The myths Harari tips us off about were mostly created by vested interests to justifying falsehoods. New ones are being continuously developed, especially in transforming societies. Yesterday’s interview with the South African State’s outgoing chief procurement officer Kenneth Brown, offered me an opportunity to examine a myth in gestation.
Those behind SA corruption and crony capitalism are camped against Brown. He is a major obstacle to their agenda after his unit was tasked in the 2016 Budget to eliminate R25bn in wasted public sector expenditure within three years.
The desperation of these dark forces is evident through their creation of increasingly ludicrous myths. Their pawns in full cry on social media claiming Brown was ejected from National Treasury after being exposed as a tool of “white monopoly capital.”
The real story is very different. Last year Brown was off for six months recovering from a serious back operation. The 19-year veteran had planned to leave National Treasury in December 2015 but after Nenegate, Finance Minister Pravin Gordhan urged him to stay, and he agreed as “it was a time for all-hands-on-deck.”

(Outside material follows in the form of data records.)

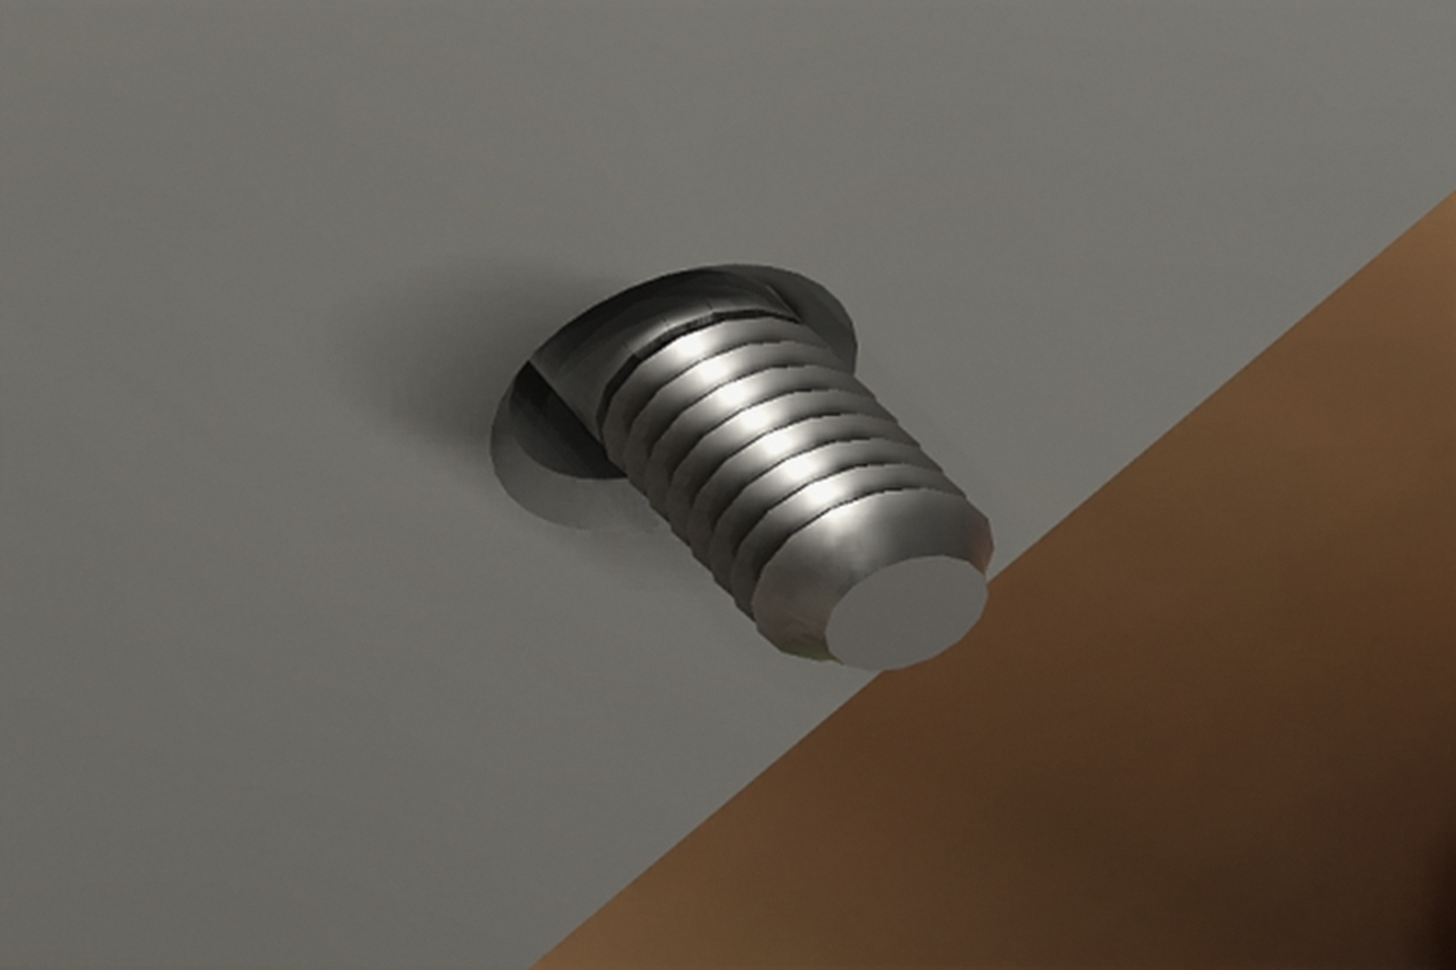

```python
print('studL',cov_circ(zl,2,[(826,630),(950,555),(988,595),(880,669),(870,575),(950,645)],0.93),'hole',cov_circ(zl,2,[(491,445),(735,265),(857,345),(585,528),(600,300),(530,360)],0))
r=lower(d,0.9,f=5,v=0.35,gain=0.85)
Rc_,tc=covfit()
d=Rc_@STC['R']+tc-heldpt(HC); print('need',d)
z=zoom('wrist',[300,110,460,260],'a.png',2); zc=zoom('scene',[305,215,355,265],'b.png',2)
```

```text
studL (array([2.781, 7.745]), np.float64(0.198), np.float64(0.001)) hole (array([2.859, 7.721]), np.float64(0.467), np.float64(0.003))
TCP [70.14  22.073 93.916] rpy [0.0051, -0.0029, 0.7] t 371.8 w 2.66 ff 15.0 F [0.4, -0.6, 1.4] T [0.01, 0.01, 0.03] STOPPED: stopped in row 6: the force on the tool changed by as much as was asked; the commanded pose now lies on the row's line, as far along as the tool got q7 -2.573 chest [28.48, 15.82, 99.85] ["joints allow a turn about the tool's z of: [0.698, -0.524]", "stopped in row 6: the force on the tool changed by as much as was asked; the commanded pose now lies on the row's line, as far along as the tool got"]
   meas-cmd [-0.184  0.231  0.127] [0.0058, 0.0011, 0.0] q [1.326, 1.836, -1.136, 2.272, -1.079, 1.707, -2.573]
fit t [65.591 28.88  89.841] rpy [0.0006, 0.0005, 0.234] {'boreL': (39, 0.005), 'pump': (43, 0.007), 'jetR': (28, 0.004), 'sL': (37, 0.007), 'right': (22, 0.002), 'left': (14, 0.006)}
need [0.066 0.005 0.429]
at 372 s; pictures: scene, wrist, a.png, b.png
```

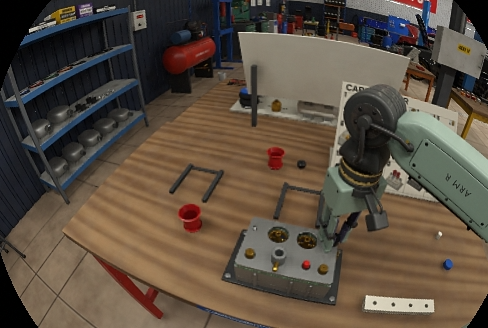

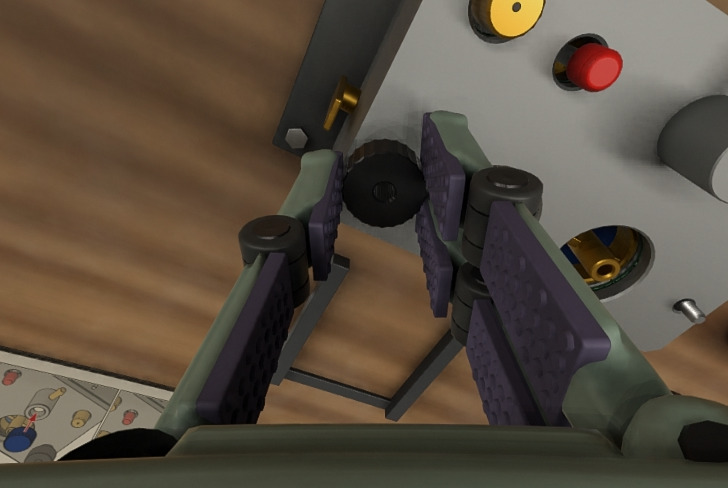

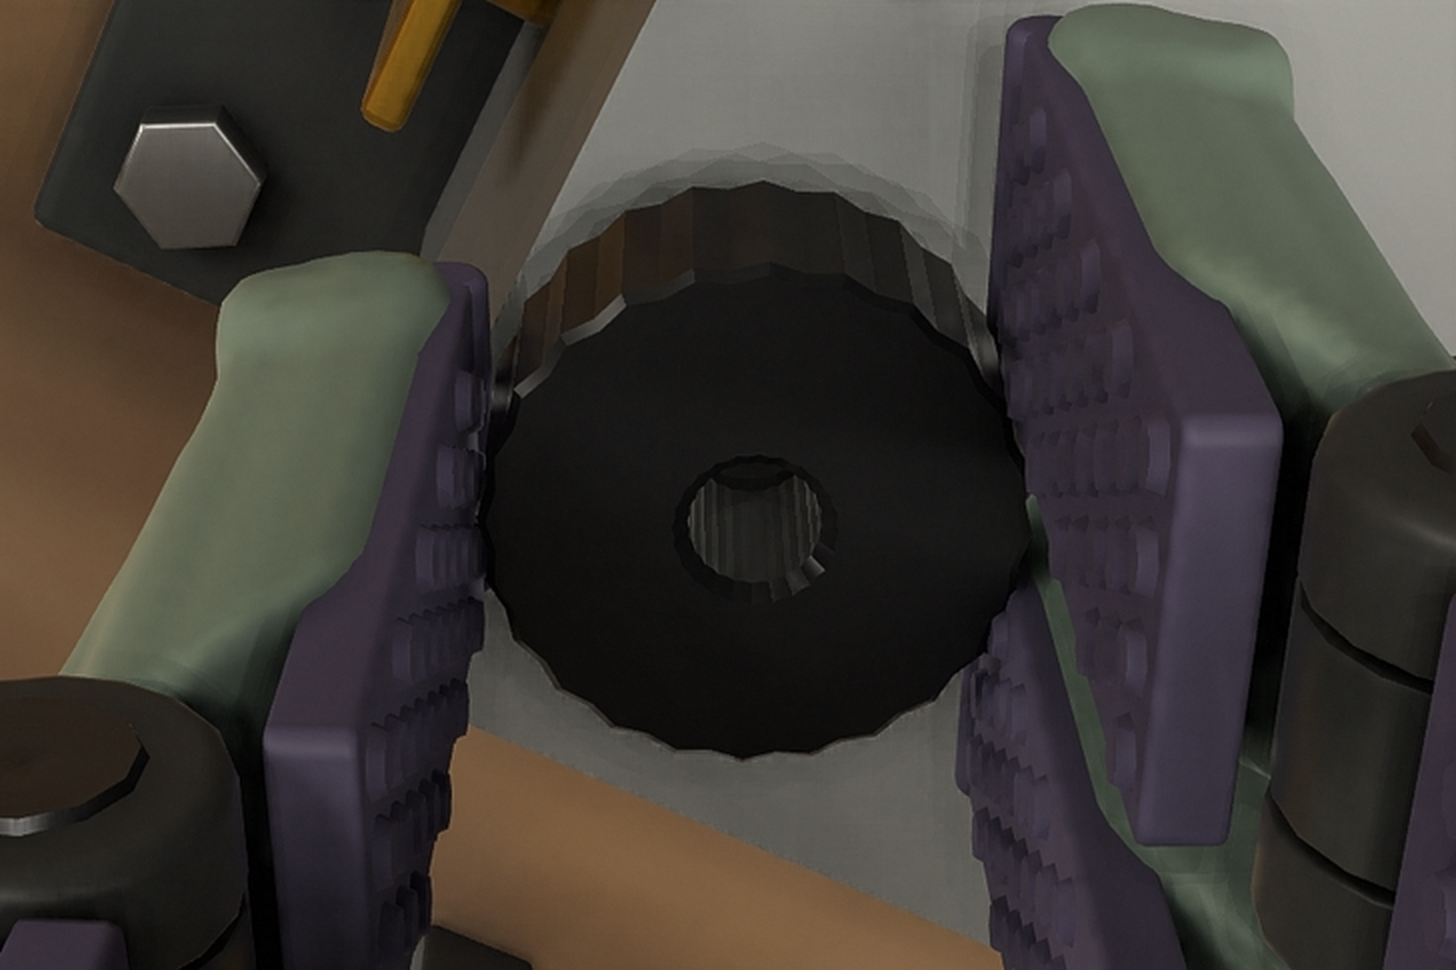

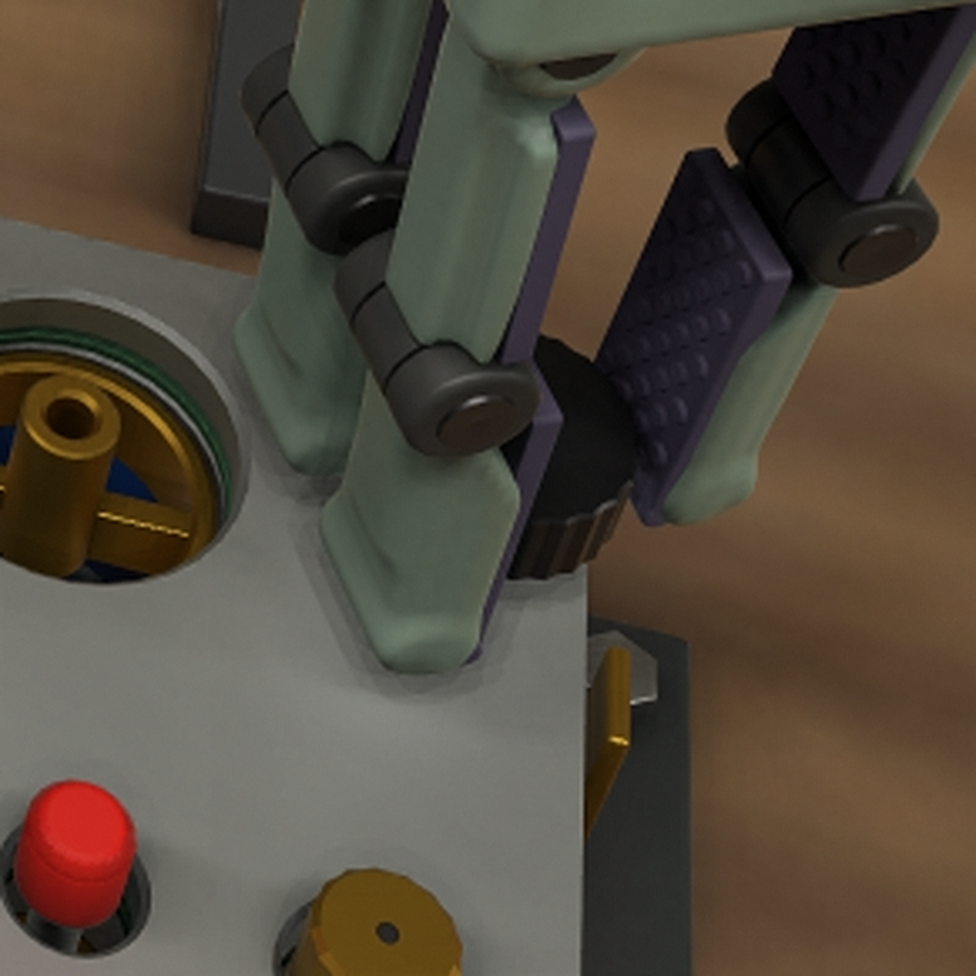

In June he again scheduled to leave, but was prevailed upon to continue for another six months. Again, Brown’s new employer, Standard Bank, accepted this was “in the national interest”. With a well-trained successor now in place and the procurement unit staffed up, Gordhan has finally given his blessing for an end December departure.
Society will probably never be able to stop odious actors from perpetrating propaganda. But free access to information makes it a lot more difficult to turn them into believable myths. We each carry a responsibility to double check the facts. Or end up as repeating myths and hence become malleable pawns of the professional liars who prey on society.